We are pursuing a public policy agenda on HIV/AIDS that is specific to
women, adolescents, and children.
We are continuing to fund and conduct contraceptive research and
development.
We are addressing the health needs of women through initiatives such as:
-- The National Action Plan on Breast Cancer -- a public, private
partnership working with all agencies of government, the media,
scientific organizations, advocacy groups and industry to advance breast
health and eradicate breast cancer as a threat to the lives of American
women.
-- An Expansion of the National Breast and Cervical Cancer Early
Detection Program -- which will ensure that women who need regular
screening and detection services have access to them, and that those
services meet quality standards.
-- The inclusion of women in clinical trials for research and testing
or drugs or other interventions that probe specific differences between
men and women in patterns of disease and reactions to therapy.
-- The special health care needs of older women will be addressed
through educational campaigns about osteoporosis, cancer and other
diseases.
-- And the US is conducting the largest clinical research study ever
undertaken to examine the major causes of death, disability and frailty
in post-menopausal women.
Women's health security must be a priority of all people and governments
working together. Without good health, a woman's God-given potential can
never be realized. And without healthy women, the world's potential can
never be realized.
So let us join together to ensure that every little boy and girl that
comes into our world is healthy and wanted; that every young woman has
the education and economic opportunity to live a healthy life; and that
every woman has access to the health care she needs throughout her life
to fulfill her potential in her family, her work, and her community.

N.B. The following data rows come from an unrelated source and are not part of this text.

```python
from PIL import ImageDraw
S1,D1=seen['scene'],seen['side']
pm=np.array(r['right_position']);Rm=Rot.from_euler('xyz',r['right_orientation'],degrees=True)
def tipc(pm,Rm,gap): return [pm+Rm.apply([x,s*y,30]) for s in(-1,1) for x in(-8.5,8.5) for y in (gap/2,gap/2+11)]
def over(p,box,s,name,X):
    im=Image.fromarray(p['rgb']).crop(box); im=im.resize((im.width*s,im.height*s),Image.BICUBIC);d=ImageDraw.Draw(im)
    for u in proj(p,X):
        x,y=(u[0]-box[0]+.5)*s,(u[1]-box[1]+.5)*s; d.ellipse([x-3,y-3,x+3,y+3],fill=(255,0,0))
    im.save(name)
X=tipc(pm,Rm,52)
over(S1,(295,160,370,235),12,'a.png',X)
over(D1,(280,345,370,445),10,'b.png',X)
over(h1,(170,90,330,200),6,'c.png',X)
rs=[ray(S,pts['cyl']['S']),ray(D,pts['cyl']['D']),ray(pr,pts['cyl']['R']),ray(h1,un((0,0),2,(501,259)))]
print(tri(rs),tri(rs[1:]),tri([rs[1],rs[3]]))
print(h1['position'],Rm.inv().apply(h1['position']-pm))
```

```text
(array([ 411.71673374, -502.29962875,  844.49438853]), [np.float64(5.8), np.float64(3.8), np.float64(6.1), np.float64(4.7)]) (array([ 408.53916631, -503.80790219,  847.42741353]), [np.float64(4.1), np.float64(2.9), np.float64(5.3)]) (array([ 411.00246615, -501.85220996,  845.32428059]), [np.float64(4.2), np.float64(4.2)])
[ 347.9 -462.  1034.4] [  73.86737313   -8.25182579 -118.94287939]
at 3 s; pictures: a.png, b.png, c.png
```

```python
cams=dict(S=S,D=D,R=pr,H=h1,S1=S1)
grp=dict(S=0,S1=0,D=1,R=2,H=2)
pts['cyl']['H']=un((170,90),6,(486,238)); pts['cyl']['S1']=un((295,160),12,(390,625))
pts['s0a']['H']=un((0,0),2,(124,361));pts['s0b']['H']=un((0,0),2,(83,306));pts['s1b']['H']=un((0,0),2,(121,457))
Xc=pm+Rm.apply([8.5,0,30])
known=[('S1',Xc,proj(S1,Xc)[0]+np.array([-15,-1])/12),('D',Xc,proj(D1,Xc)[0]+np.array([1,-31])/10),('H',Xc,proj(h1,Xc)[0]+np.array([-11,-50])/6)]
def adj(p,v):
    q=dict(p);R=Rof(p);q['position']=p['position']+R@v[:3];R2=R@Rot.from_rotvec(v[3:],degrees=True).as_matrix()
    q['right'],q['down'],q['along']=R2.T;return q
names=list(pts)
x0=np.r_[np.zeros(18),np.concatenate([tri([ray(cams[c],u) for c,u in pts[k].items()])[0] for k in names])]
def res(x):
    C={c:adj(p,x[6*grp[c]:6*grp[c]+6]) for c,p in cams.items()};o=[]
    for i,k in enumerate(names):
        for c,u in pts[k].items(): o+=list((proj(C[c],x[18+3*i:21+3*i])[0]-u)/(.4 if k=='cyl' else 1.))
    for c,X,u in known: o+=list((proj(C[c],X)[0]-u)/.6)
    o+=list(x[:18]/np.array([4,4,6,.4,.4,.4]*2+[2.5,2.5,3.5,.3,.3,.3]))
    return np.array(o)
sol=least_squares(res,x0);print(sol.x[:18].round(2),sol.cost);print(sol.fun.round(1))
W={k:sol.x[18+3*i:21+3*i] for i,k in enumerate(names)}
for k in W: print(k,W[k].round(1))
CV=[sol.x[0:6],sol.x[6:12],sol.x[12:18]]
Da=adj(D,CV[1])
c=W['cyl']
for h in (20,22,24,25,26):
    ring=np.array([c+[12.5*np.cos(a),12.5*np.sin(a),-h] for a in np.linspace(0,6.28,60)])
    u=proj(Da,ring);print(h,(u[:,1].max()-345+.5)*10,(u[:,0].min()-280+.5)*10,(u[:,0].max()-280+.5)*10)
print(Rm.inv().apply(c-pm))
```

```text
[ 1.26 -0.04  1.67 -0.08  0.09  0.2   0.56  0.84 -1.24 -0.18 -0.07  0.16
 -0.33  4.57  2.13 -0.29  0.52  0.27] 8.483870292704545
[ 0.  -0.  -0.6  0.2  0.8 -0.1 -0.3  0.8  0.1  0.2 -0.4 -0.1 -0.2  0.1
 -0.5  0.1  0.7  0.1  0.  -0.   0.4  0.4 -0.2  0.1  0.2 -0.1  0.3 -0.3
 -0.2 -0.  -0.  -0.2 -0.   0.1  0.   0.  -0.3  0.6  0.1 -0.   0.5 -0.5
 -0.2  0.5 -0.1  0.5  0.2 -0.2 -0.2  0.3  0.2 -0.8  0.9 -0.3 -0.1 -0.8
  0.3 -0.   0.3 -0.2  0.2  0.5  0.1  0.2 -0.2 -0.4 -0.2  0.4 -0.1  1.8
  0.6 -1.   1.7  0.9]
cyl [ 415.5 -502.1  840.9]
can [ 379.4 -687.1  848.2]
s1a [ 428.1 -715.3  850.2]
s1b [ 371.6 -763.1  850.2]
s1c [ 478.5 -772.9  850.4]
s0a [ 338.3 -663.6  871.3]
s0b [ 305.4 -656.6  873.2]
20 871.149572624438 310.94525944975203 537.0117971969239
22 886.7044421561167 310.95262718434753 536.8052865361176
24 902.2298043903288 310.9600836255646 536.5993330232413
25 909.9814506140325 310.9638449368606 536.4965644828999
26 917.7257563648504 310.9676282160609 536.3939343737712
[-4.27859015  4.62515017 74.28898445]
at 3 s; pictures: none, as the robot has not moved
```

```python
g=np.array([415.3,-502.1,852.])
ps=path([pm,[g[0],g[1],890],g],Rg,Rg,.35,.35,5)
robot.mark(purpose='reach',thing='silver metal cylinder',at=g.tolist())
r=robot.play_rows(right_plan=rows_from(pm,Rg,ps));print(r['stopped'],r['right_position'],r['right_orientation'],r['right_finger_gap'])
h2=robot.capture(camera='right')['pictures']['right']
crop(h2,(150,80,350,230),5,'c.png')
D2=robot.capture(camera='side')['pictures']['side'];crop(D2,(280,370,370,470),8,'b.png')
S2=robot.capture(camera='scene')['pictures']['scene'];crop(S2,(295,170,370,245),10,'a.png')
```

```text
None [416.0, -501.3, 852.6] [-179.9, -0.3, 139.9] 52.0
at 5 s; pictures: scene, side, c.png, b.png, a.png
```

If we care about the futures of our daughters, our sons, and the
generations that will follow them, we can do nothing less.
Thank you for the work you do every day to bring better health to the
women, children, and families of this world. Thank you for helping
governments and citizens around the world understand that we cannot talk
about equality and social development without also talking about health
care.
Most of all, thank you for being part of this historic and vital
discussion, which holds so much promise for our future.